As medicinal chemistry evolves, the demand for diversified pyridine-based scaffolds only continues to grow. 2-Amino-6-nitropyridine’s dual substitution opens doors to more advanced modifications—cross-coupling, halogenation, or direct ring fusion, feeding into the design of new heterocyclic frameworks. Researchers in material science may explore its application in organic electronic components, where subtle tweaks in structure affect conductivity or optical activity. Looking beyond current markets, it’s plausible to expect new patents and publications drawing on the efficiency gains enabled by this molecule.

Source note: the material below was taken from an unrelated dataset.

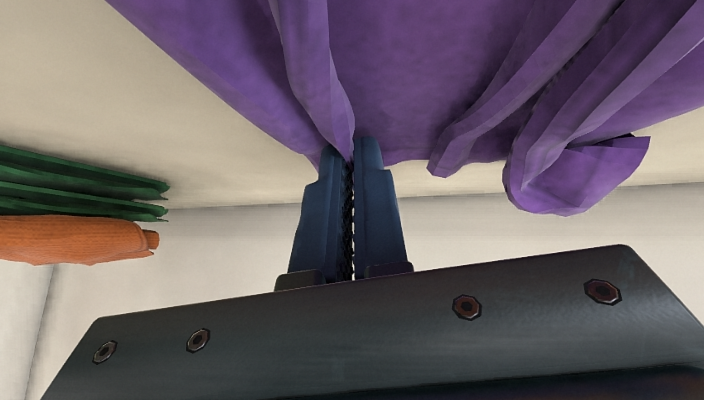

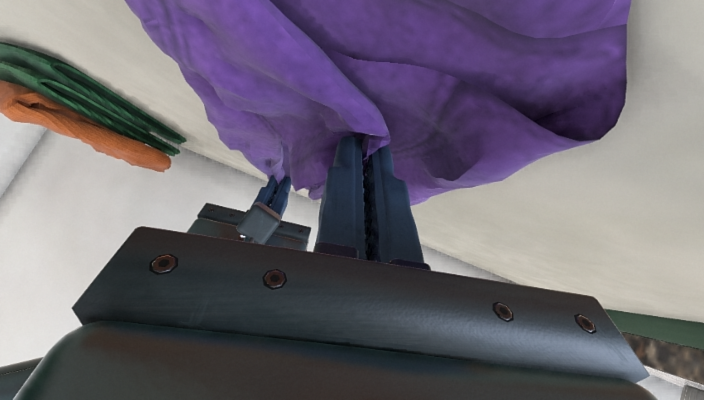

Even a great intermediate loses some appeal if reliable sourcing proves difficult. The growth of specialty chemical suppliers and improvements in custom synthesis have improved availability, but spot shortages can still occur. For companies meeting tight timelines in drug discovery or pilot manufacturing, having backup suppliers or in-house synthesis protocols is a necessary safety net. Over the years, I’ve worked both purchase-side and bench-side, and there’s a special kind of confidence that comes from knowing you can make or source your intermediates without last-minute disruption. This resilience has become especially important in an era of global logistics uncertainty and regulatory changes.

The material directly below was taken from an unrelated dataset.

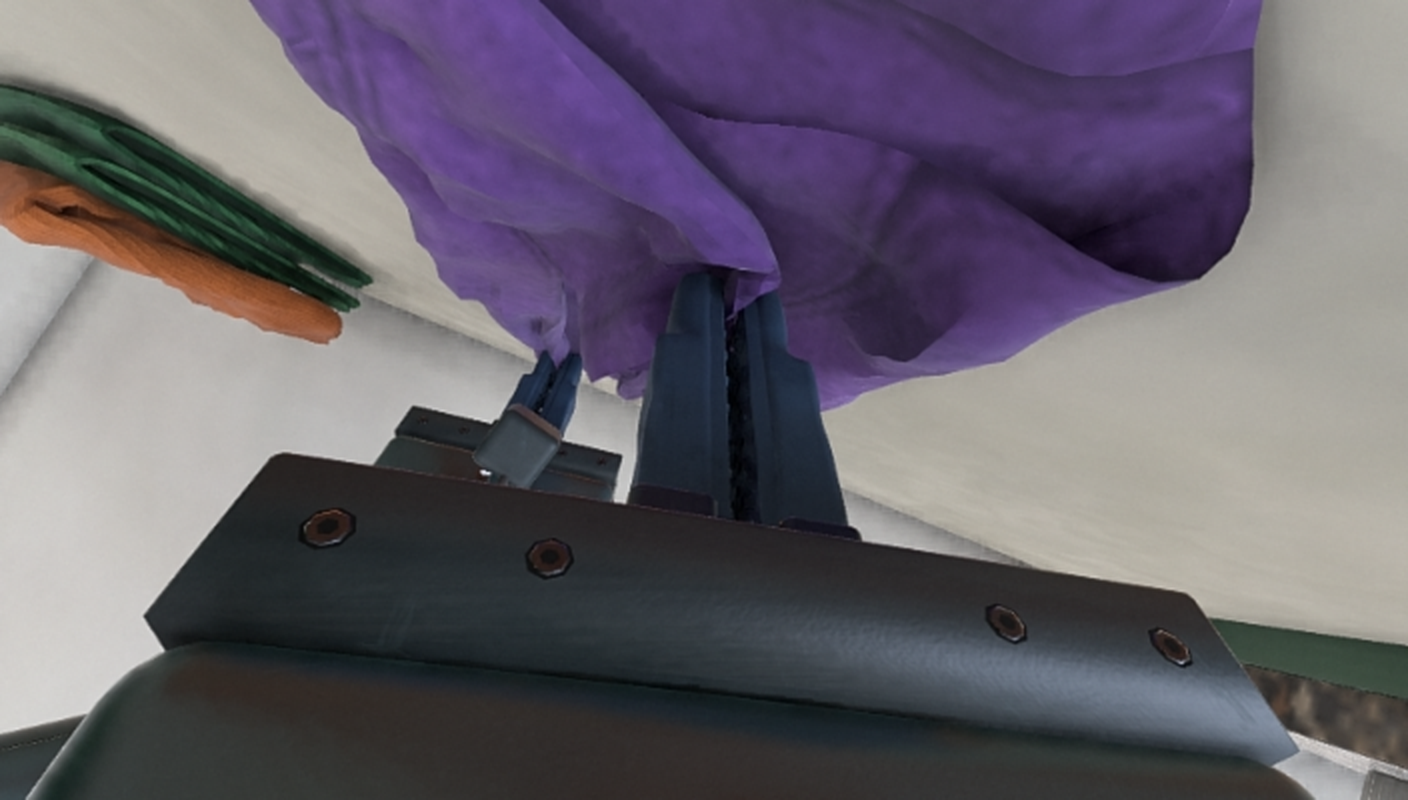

Choosing an intermediate like 2-Amino-6-nitropyridine is less about having the absolute best single-step reaction, and more about shaving hours and headaches off the total synthesis. Every simplification frees up resources for discovery, optimization, and ultimately more impactful research. Pushing for higher purity at sourcing, actively verifying batch consistency, and preparing for unexpected delays all form part of the approach needed to maximize its value in the lab. My experience shows that these investments, small though they seem, pay dividends in reduced troubleshooting, smoother workflow, and improved morale among research teams.
Increasing demands for reproducibility and regulatory compliance put suppliers and end-users under the microscope. For anyone working with chemicals destined for regulated markets—whether in pharma, agriculture, or advanced materials—traceability and batch records become vital. 2-Amino-6-nitropyridine is no exception. Building a network of trusted sources, insisting on lot analysis certificates, and retaining control over final QC testing help build a foundation for long-term success. On more than one occasion, we sidestepped major project delays simply by uncovering discrepancies early and communicating directly with suppliers. This vigilance supports both product quality and ongoing compliance.

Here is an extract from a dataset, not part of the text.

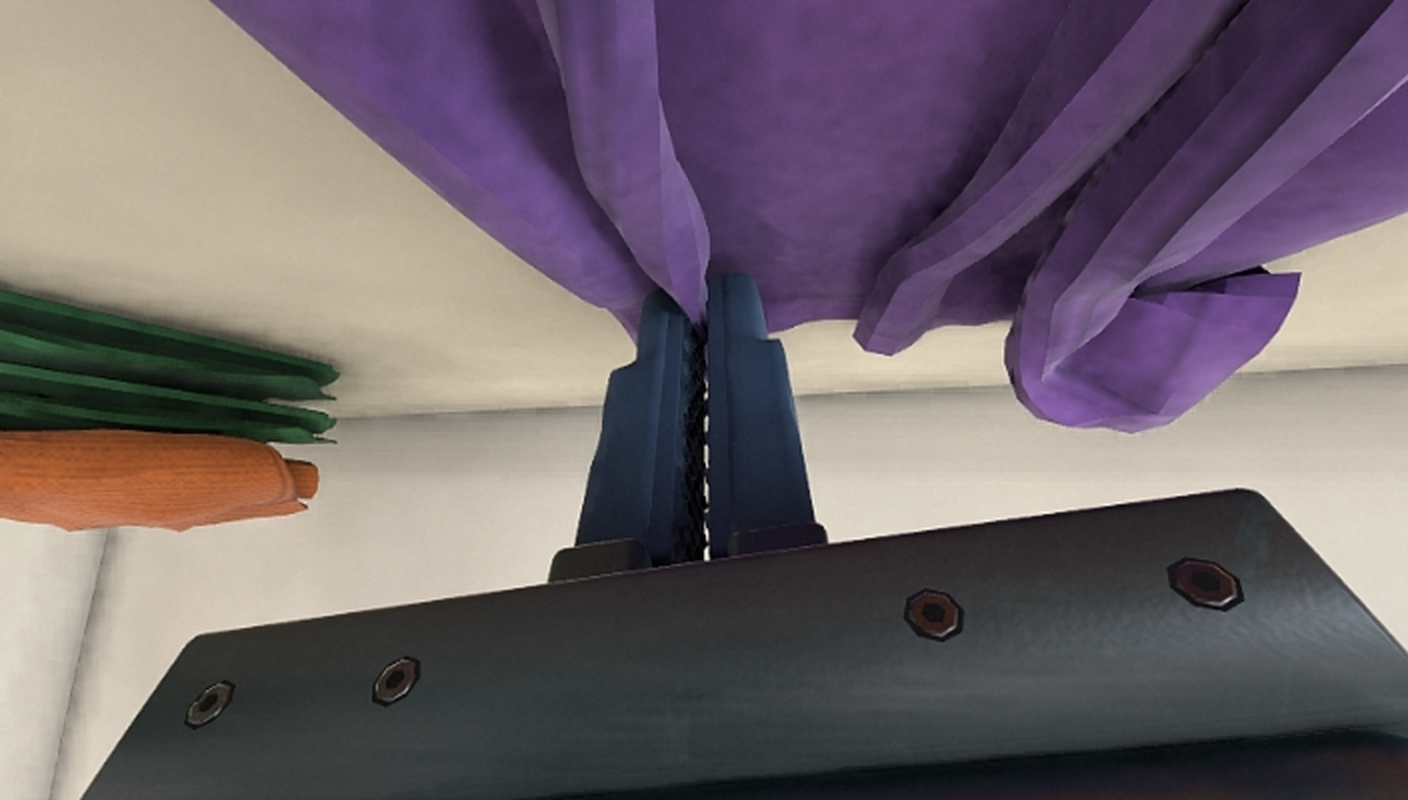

Synthetic chemistry continues to evolve, influenced by shifts in global economies, environmental policies, and the push for faster innovation. Building blocks like 2-Amino-6-nitropyridine sit quietly at the intersection of innovation and tradition. While it won’t make front-page news, in the right hands, this molecule saves time, cuts costs, and inspires new approaches to old synthetic problems. As more industries see the value in leaner processes and cleaner workflows, those early choices in intermediate selection will echo through research programs, manufacturing lines, and, eventually, to end users who benefit from better products.
Standing in front of ever-expanding ingredient catalogs, it’s tempting to go with the familiar or settle for what’s close at hand. Experience has shown that the deliberate choice of intermediates transforms the quality and efficiency of research. 2-Amino-6-nitropyridine fuels this progress by quietly offering just the right balance of reactivity, reliability, and ease of use. That kind of practical advantage rarely gets hype, but in research, where time and resources matter, it’s precisely what drives meaningful progress.